Simon and those with him hunted for Him,
37 En zij Hem gevonden hebbende, zeiden tot Hem: Zij zoeken U allen.
and upon finding Him they said to Him, “Everyone is looking for you.”
38 En Hij zeide tot hen: Laat ons in de bijliggende vlekken gaan, opdat Ik ook daar predike; want daartoe ben Ik uitgegaan.
But He said to them: “Let us go to the neighboring towns, so I can preach there also; that is why I have come.”
39 En Hij predikte in hun synagogen, door geheel Galilea, en wierp de duivelen uit.
He was constantly preaching in their synagogues throughout all Galilee, and also casting out demons.
40 En tot Hem kwam een melaatse, biddende Hem, en vallende voor Hem op de knieen, en tot Hem zeggende: Indien Gij wilt, Gij kunt mij reinigen.
A leper came to Him, imploring Him, kneeling before Him and saying to Him, “If you want to, you are able to cleanse me.”
41 En Jezus, met barmhartigheid innerlijk bewogen zijnde, strekte de hand uit, en raakte hem aan, en zeide tot hem: Ik wil, word gereinigd!
So being moved with compassion, Jesus stretched out His hand and touched him, and said to him: “I want to; be cleansed!”
42 En als Hij dit gezegd had, ging de melaatsheid terstond van hem, en hij werd gereinigd.
And when He said this, immediately the leprosy left him, and he was cleansed.
43 En als Hij hem strengelijk verboden had, deed Hij hem terstond van Zich gaan;
And He sent him away at once, sternly warning him,
44 En zeide tot hem: Zie, dat gij niemand iets zegt; maar ga heen en vertoon uzelven den priester, en offer voor uw reiniging, hetgeen Mozes geboden heeft, hun tot een getuigenis.
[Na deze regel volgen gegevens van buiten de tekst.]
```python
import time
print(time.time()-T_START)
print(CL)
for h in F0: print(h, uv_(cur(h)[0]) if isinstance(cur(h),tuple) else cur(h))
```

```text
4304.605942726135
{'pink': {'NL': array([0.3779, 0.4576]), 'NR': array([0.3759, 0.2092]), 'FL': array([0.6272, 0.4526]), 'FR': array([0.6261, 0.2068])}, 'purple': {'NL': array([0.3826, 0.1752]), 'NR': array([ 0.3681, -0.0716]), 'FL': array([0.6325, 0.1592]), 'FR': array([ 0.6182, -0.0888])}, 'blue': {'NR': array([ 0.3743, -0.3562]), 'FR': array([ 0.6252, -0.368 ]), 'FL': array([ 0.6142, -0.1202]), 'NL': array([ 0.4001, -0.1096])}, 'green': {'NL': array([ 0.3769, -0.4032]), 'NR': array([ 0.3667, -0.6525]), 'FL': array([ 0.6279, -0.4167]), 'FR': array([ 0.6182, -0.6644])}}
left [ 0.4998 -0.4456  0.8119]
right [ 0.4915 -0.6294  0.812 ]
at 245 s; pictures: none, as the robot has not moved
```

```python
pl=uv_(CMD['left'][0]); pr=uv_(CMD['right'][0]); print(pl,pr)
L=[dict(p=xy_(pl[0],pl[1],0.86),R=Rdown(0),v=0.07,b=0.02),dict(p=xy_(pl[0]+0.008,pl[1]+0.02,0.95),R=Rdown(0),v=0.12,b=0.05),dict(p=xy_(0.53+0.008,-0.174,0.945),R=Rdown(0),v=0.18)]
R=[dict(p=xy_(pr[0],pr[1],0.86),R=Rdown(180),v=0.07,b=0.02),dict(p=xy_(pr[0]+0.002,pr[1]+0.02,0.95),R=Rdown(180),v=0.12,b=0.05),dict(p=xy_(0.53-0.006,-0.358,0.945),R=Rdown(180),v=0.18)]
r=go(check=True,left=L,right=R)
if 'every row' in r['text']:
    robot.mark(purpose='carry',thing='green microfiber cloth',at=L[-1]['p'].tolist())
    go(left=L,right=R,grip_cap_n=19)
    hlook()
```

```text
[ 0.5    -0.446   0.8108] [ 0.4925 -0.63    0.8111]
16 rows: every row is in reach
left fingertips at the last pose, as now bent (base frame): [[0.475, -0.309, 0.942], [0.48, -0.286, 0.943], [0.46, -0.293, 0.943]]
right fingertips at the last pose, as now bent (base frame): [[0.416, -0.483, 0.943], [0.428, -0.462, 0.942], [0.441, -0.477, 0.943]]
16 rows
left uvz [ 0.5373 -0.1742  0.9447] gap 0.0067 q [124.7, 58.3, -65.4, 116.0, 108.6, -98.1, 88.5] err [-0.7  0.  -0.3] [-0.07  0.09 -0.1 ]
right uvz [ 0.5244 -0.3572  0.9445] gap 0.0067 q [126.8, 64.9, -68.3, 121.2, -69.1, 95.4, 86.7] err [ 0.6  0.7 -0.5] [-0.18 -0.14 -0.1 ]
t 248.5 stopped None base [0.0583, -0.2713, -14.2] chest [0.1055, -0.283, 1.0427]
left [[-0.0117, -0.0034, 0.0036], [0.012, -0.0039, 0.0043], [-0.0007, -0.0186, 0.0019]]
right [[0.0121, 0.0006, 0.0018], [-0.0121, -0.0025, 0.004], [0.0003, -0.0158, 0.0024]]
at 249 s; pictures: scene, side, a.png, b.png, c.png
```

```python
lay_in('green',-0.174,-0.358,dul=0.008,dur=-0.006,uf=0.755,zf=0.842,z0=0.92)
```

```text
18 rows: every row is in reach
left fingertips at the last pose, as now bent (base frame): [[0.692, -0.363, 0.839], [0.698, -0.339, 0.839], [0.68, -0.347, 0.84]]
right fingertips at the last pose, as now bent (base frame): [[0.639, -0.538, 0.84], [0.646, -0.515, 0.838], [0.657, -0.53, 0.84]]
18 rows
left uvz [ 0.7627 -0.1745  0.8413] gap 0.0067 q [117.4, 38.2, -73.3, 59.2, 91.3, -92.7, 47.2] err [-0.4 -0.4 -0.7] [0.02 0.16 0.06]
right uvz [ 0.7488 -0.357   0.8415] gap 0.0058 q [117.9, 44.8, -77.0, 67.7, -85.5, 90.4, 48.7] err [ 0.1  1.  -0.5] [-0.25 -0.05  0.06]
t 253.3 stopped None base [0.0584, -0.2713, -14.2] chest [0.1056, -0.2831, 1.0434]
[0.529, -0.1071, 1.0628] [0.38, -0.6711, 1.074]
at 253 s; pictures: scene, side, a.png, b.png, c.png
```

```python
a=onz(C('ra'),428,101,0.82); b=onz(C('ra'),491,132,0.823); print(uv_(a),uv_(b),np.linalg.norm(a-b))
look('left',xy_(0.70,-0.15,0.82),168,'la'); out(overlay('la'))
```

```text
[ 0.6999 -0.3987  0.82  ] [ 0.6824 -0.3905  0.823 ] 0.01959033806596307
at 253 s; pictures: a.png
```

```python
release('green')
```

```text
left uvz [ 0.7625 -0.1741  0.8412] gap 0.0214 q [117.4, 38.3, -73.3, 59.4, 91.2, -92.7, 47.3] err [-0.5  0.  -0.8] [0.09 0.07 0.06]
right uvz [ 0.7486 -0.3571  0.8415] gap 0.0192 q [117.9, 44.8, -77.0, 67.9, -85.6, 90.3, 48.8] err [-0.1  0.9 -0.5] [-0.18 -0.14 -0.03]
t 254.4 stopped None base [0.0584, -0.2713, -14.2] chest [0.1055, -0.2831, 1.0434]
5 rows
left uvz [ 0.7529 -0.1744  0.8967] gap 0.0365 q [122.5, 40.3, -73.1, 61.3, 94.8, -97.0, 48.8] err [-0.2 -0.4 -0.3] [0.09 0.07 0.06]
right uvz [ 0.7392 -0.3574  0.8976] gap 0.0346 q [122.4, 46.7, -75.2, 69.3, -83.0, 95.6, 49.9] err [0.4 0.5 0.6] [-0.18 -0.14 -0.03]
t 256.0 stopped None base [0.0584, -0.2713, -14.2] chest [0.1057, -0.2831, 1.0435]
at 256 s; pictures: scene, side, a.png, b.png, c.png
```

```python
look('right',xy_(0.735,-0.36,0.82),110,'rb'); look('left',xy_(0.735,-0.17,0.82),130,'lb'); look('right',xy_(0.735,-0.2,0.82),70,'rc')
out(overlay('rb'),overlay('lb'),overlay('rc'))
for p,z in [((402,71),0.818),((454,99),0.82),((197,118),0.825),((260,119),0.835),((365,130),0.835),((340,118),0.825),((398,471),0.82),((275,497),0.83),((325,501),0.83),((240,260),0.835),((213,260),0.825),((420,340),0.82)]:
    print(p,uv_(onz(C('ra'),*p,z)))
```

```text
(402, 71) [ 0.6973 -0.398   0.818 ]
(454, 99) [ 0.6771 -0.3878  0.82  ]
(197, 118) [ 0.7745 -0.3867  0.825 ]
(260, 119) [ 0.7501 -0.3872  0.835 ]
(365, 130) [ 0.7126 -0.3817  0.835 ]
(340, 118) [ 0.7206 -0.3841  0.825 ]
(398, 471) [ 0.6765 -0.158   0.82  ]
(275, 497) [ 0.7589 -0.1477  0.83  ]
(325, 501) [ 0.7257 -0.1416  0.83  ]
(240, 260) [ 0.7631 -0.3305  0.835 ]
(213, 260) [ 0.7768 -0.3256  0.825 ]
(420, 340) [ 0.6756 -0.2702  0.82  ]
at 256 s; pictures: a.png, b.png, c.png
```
by saying: “See that you say nothing to anyone; but go, show yourself to the priest and offer for your cleansing the things that Moses commanded, as a testimony to them.”
45 Maar hij uitgegaan zijnde, begon vele dingen te verkondigen, en dat woord te verbreiden, alzo dat Hij niet meer openbaar in de stad kon komen, maar was buiten in de woeste plaatsen; en zij kwamen tot Hem van alle kanten.
However he went out and began to proclaim it freely, spreading the news, so that He was no longer able to enter a town openly, but remained outside in deserted places; yet they kept coming to Him from all over.